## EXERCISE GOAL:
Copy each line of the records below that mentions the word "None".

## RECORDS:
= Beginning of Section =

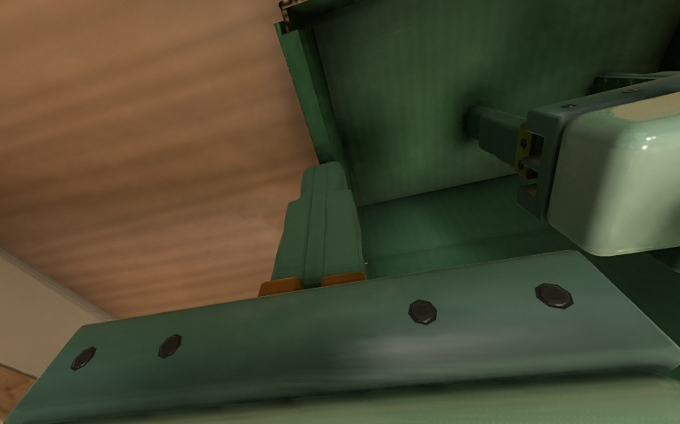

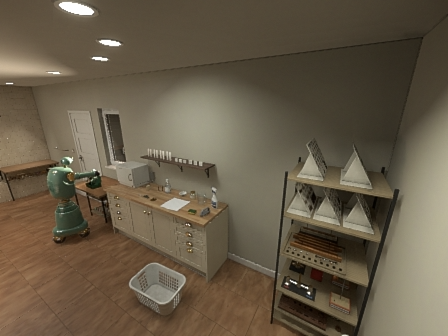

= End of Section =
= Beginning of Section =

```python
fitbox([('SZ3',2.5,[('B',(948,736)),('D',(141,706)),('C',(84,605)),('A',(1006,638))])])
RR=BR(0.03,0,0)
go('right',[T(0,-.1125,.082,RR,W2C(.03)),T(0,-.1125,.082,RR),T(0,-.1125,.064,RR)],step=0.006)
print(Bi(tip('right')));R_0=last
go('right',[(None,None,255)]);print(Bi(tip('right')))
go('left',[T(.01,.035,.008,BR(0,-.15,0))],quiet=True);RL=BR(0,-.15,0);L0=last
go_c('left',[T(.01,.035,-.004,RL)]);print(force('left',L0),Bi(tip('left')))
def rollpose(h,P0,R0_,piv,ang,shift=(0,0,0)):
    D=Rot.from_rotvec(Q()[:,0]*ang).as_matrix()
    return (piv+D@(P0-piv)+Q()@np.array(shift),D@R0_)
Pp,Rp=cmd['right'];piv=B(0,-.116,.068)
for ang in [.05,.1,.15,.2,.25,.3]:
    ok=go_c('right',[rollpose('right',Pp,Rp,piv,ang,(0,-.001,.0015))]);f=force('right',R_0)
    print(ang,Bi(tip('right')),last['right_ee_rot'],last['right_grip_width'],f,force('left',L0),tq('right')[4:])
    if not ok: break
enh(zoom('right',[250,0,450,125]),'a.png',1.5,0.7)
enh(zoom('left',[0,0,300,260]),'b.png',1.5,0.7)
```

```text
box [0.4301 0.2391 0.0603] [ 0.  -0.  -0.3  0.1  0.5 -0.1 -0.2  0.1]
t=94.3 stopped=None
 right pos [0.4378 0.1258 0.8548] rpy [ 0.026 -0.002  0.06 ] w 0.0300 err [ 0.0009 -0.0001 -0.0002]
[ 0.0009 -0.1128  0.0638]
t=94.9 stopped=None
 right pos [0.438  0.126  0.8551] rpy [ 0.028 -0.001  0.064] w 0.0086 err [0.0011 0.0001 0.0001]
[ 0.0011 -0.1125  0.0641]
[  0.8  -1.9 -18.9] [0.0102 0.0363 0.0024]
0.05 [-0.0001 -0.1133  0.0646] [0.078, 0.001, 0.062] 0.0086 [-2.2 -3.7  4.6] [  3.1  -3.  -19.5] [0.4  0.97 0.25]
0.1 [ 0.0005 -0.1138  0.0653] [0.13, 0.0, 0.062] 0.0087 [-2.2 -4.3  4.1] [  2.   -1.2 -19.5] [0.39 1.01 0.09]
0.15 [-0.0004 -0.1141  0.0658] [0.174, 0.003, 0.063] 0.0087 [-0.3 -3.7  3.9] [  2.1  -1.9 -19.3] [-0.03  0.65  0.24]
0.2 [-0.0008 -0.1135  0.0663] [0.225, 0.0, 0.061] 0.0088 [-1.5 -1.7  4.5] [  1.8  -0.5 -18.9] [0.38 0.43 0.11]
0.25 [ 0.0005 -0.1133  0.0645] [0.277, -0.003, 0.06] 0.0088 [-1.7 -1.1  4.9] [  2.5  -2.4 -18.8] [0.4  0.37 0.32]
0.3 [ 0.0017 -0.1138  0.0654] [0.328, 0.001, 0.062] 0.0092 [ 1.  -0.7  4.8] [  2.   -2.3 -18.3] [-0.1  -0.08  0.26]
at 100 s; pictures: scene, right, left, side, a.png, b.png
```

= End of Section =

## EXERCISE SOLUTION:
go('right',[(None,None,255)]);print(Bi(tip('right')))
t=94.3 stopped=None
t=94.9 stopped=None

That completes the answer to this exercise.